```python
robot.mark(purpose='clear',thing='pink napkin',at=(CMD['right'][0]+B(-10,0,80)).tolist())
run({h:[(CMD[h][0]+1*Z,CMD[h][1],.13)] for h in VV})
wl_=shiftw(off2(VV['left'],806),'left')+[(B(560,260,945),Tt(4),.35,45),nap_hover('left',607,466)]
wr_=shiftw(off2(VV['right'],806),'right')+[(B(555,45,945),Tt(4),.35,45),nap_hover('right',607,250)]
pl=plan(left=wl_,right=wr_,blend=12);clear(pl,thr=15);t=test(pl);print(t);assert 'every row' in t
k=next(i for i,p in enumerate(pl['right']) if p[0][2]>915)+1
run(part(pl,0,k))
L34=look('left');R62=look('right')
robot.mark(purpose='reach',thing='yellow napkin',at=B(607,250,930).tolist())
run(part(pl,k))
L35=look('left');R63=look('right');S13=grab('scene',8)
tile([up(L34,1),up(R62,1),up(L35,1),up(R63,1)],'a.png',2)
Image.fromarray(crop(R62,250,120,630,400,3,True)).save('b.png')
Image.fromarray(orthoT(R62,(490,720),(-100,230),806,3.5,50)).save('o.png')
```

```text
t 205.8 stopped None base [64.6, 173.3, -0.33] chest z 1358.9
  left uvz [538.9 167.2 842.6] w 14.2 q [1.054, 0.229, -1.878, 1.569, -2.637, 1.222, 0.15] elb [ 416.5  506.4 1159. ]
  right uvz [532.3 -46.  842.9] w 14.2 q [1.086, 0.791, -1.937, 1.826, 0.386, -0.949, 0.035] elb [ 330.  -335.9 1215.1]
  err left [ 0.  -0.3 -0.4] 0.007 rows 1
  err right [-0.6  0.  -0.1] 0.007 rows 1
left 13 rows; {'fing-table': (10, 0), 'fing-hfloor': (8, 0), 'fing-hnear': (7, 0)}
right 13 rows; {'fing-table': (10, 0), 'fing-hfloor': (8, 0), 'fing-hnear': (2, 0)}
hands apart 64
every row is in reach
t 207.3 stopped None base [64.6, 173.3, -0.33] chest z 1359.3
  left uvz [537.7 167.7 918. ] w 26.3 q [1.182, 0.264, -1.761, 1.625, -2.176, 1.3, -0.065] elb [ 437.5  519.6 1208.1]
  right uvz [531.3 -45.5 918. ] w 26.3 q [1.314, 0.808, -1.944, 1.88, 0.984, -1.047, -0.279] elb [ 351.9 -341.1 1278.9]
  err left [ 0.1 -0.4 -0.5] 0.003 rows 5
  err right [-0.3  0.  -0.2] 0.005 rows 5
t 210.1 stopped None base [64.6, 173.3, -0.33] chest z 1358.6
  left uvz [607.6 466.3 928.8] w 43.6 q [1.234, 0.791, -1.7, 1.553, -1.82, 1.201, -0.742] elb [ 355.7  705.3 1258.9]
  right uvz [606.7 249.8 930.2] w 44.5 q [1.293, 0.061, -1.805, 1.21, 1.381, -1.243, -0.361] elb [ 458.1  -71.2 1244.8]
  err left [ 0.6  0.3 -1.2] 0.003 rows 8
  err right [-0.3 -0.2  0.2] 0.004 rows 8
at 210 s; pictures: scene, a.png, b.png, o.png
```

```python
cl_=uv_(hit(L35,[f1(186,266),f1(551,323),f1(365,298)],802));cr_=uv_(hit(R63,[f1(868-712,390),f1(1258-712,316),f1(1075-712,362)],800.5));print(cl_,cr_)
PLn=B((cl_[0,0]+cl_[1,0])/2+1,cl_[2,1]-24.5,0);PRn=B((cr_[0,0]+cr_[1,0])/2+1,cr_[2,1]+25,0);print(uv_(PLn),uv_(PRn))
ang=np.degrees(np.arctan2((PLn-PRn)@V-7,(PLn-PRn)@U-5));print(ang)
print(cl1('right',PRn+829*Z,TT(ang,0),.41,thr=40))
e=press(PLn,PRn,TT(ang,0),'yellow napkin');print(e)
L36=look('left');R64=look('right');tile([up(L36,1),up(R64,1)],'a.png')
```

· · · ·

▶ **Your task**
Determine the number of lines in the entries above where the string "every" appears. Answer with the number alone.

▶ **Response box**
2